Joost: ‘Dat is het alles overkoepelende probleem. Wie nu nog zijn stem laat bepalen door de hypotheekrenteaftrek staat aan de verkeerde kant van de geschiedenis. Maar ik ben wel oprecht optimistisch over onze generatie. Veel van de problemen van nu zijn eruit voortgekomen dat eerdere generaties nooit nadachten of stilstonden bij het klimaat, bij seksisme, racisme, hyper-kapitalisme. Deze generatie heeft een enorme bewustwording meegemaakt. De komende decennia gaat er heel veel veranderen en niet per se een kant op die heilloos is.’

Waar sta je over tien jaar?
Persis: ‘Ik zal er niet rijker op zijn geworden. Ik schrijf geen bestsellers en bij de Volkskrant gaat mijn inkomen er alleen maar op achteruit. Misschien heb ik over tien jaar een sociale huurwoning in Amsterdam – als die er dan nog zijn. Het enige waar ik echt op hoop, is het basisinkomen.’

Dus je hoopt dat je over tien jaar in een sociale huurwoning zit met een basisinkomen?
Persis: ‘Ja. En dat ik af en toe bij Olivier ben, in Parijs of Berlijn. En dat ik alleen nog maar romans schrijf, geen recensies meer.’

Hanna: ‘Ik hoop dat ik over tien jaar nog steeds van mijn boeken kan leven, dat mijn gezondheid er niet op achteruitgaat en dat ik in mijn huis kan blijven wonen. Ik hoef niet vooruit, maar ik wil niet achteruit.’
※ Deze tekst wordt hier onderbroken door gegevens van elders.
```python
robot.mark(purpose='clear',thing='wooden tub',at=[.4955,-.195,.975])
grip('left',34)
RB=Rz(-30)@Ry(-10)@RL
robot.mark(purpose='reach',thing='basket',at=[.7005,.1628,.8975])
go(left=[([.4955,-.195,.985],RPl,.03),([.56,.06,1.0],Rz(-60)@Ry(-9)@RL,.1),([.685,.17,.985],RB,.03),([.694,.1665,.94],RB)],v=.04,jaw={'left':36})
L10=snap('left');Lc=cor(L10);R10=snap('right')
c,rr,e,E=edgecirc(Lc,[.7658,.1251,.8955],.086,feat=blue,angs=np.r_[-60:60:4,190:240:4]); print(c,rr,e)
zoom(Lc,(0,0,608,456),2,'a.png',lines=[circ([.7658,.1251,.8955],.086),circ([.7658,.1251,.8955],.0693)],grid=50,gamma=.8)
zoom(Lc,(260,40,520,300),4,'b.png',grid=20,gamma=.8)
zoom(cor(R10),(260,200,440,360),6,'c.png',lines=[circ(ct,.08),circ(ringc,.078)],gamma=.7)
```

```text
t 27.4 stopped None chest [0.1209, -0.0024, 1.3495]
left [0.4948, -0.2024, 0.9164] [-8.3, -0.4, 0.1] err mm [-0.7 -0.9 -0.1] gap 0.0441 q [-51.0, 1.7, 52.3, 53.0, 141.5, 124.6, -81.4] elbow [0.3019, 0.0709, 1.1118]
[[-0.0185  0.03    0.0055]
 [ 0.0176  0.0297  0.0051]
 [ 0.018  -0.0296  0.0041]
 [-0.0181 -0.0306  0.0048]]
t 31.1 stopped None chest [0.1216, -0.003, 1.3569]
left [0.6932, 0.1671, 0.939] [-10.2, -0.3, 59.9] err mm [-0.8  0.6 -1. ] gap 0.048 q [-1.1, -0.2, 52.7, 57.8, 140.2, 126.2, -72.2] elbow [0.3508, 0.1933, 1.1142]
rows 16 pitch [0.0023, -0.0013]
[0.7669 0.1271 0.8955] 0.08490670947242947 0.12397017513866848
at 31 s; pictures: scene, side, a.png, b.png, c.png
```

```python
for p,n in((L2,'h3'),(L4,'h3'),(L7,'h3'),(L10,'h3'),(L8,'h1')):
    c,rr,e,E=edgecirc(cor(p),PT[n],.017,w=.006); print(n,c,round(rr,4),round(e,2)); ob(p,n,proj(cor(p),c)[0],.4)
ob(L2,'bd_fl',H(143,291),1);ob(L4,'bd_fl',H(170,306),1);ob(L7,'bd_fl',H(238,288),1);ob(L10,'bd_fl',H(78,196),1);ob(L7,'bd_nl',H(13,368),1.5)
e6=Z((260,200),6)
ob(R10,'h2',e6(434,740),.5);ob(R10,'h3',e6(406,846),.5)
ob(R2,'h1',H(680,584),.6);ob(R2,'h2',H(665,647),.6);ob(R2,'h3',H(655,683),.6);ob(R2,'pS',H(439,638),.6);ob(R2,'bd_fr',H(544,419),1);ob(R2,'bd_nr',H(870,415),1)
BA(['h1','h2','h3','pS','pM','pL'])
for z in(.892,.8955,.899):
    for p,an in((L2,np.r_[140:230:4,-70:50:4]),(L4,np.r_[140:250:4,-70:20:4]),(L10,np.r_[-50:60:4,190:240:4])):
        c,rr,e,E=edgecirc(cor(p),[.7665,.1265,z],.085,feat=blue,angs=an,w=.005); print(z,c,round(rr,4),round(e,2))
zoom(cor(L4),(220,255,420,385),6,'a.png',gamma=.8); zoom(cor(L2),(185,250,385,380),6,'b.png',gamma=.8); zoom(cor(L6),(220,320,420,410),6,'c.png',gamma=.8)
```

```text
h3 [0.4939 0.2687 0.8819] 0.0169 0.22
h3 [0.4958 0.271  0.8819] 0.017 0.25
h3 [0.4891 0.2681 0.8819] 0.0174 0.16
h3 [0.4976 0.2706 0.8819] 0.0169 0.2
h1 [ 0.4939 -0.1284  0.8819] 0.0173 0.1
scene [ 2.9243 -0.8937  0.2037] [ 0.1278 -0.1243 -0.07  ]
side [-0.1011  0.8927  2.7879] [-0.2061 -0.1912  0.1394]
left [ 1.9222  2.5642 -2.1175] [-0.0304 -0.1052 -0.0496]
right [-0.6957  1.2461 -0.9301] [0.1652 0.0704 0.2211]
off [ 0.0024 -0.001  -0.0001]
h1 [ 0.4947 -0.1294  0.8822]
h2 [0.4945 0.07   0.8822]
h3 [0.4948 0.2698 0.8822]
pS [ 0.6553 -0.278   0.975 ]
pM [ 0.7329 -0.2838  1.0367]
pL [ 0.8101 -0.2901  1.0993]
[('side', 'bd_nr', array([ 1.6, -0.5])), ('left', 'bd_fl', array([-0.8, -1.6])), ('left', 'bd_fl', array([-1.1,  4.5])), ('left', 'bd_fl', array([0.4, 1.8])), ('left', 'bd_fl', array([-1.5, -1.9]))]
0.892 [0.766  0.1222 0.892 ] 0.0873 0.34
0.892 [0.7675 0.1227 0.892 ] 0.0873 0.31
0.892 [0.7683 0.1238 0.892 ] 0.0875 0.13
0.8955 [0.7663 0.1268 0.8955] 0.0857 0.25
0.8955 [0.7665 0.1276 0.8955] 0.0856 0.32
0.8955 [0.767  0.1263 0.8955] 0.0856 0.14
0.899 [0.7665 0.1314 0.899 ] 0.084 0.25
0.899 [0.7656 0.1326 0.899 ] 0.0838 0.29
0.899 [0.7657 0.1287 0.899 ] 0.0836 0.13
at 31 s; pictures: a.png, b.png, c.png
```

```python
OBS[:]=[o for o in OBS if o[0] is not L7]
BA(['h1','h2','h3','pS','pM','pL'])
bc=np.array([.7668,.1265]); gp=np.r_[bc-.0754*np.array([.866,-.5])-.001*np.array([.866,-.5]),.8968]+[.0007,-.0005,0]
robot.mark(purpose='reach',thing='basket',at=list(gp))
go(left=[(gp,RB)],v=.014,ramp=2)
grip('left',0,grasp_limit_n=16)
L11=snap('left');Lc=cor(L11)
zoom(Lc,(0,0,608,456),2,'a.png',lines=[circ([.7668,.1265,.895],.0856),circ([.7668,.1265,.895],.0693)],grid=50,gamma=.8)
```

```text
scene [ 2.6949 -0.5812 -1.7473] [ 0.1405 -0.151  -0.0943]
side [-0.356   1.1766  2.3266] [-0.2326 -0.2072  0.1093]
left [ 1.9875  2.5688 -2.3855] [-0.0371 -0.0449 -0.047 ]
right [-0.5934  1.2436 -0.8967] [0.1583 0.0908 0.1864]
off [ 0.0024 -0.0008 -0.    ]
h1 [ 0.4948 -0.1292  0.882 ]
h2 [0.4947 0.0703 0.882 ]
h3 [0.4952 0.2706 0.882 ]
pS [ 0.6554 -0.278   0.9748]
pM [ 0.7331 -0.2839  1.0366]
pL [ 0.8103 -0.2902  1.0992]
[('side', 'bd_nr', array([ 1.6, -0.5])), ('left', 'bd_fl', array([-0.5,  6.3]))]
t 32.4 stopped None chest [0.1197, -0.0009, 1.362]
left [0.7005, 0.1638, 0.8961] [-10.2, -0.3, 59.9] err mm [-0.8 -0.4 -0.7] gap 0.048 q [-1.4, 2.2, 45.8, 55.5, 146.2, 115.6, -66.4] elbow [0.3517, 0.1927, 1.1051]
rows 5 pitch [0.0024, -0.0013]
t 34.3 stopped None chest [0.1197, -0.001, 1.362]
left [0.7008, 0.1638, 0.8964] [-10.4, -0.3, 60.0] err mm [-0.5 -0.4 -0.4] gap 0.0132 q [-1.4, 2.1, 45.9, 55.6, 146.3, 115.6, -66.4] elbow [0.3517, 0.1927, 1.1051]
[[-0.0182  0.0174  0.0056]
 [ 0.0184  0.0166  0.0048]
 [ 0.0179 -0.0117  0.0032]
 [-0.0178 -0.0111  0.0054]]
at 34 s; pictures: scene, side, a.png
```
Joost: ‘Ik vind het echt iets voor mezelf om heel veel moeite te doen om hoofdredacteur van De Groene te worden – en dat het blad vervolgens in mijn handen totáál in elkaar stort. Misschien heb ik ook een kind, een hond, een Volvo, mooiere pakken, betere schoenen, grotere wallen onder mijn ogen, een paar vierkante meters extra. Misschien dat ik dan mijn oude huis aan Persis kan verhuren?’